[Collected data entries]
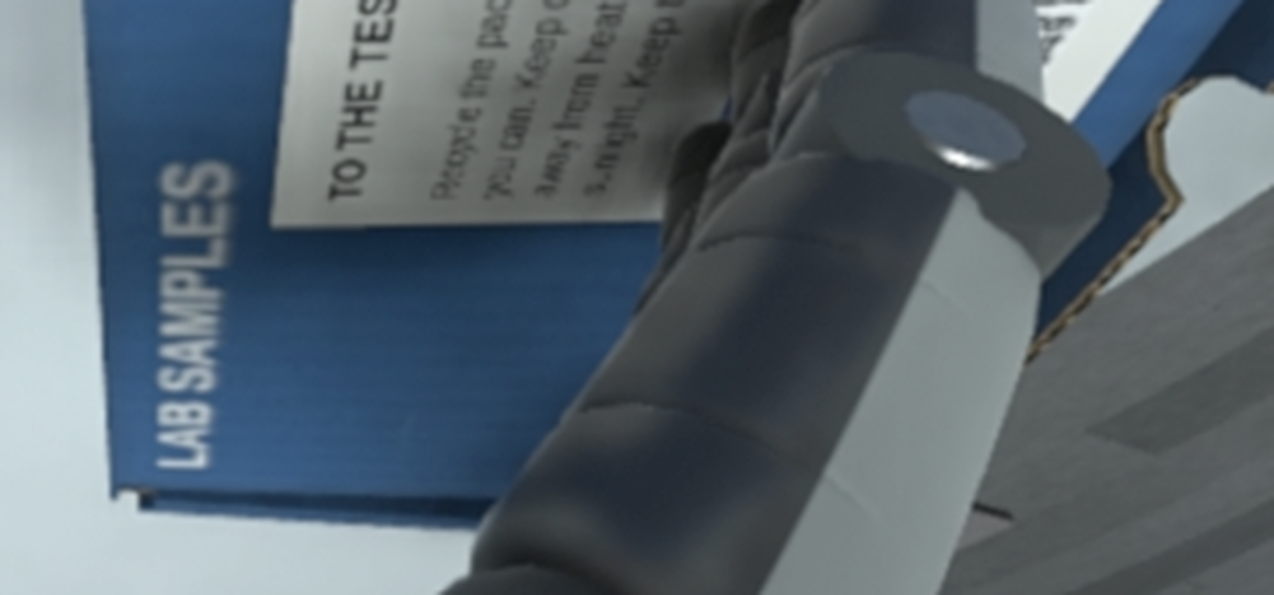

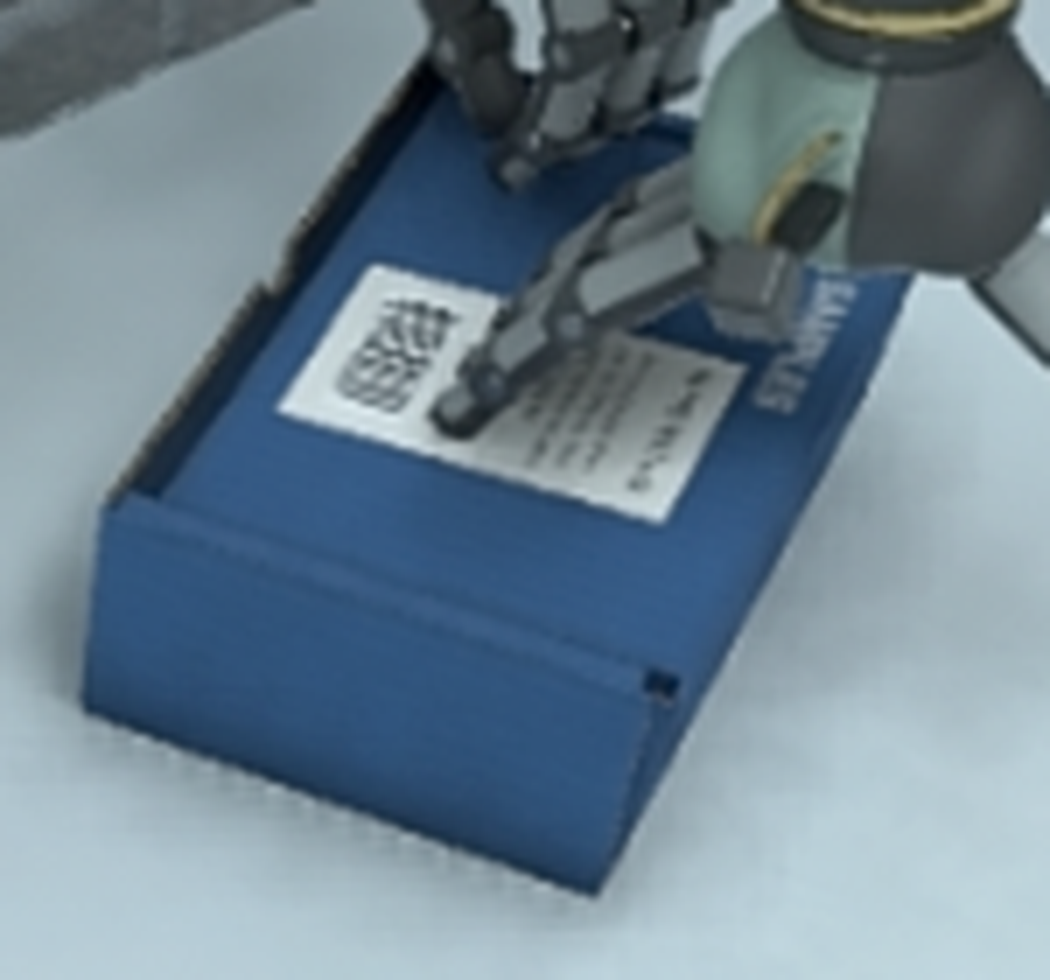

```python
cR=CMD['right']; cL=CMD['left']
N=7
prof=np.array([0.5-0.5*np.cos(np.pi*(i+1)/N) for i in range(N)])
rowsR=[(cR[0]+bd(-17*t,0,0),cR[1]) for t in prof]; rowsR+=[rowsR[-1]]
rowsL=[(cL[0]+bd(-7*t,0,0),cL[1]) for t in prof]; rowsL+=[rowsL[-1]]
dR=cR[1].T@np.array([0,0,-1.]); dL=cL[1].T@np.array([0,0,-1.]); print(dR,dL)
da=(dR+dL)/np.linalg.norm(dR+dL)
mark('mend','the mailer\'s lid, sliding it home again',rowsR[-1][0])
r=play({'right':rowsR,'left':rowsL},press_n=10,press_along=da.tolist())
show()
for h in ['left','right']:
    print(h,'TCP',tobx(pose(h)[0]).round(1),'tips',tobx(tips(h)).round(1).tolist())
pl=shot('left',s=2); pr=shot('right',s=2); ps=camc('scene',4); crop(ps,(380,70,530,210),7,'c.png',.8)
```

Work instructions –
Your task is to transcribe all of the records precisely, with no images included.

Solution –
```python
cR=CMD['right']; cL=CMD['left']
N=7
prof=np.array([0.5-0.5*np.cos(np.pi*(i+1)/N) for i in range(N)])
rowsR=[(cR[0]+bd(-17*t,0,0),cR[1]) for t in prof]; rowsR+=[rowsR[-1]]
rowsL=[(cL[0]+bd(-7*t,0,0),cL[1]) for t in prof]; rowsL+=[rowsL[-1]]
dR=cR[1].T@np.array([0,0,-1.]); dL=cL[1].T@np.array([0,0,-1.]); print(dR,dL)
da=(dR+dL)/np.linalg.norm(dR+dL)
mark('mend','the mailer\'s lid, sliding it home again',rowsR[-1][0])
r=play({'right':rowsR,'left':rowsL},press_n=10,press_along=da.tolist())
show()
for h in ['left','right']:
    print(h,'TCP',tobx(pose(h)[0]).round(1),'tips',tobx(tips(h)).round(1).tolist())
pl=shot('left',s=2); pr=shot('right',s=2); ps=camc('scene',4); crop(ps,(380,70,530,210),7,'c.png',.8)
```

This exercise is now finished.